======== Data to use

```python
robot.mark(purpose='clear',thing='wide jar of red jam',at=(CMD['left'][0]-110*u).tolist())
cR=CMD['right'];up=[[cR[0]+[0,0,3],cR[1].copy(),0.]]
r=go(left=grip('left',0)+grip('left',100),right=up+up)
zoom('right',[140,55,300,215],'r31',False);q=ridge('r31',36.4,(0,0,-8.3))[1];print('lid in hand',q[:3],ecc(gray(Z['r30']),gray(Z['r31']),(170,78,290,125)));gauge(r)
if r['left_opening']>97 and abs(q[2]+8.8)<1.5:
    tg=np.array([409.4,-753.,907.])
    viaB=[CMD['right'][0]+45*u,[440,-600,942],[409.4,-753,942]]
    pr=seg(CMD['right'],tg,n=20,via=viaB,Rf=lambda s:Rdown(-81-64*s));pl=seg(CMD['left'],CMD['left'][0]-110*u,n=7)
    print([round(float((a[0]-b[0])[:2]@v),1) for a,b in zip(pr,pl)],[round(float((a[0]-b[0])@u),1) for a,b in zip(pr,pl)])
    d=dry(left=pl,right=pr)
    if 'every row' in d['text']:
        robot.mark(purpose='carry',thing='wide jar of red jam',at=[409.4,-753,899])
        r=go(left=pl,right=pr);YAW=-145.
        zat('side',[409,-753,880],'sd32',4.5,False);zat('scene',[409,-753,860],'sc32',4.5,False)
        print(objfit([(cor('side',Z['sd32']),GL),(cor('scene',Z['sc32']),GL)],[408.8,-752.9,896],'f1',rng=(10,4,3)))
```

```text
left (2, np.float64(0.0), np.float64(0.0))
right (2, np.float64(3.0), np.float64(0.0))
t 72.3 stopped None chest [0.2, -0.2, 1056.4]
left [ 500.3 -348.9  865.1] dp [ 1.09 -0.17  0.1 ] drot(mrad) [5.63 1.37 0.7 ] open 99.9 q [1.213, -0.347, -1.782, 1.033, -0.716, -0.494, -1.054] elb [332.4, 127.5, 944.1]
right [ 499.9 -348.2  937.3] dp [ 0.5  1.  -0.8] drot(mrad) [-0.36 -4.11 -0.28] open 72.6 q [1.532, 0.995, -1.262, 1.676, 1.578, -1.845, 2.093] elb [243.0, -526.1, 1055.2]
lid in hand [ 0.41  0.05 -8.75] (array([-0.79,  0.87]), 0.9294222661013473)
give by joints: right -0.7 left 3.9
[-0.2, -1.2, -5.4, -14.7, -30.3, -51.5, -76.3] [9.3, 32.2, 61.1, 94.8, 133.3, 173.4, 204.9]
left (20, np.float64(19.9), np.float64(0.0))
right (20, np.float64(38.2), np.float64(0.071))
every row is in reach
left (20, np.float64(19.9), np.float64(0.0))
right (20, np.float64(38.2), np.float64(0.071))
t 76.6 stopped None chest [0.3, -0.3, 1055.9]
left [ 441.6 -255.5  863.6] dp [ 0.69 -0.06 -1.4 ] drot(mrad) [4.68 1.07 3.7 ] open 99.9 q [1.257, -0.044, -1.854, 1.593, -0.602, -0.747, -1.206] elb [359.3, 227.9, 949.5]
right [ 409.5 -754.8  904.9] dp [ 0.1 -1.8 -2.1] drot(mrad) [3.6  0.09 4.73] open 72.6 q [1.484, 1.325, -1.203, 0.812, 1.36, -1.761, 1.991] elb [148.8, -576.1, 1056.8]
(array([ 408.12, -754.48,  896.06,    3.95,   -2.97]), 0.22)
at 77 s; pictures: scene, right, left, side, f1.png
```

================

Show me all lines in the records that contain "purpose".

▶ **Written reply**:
robot.mark(purpose='clear',thing='wide jar of red jam',at=(CMD['left'][0]-110*u).tolist())
        robot.mark(purpose='carry',thing='wide jar of red jam',at=[409.4,-753,899])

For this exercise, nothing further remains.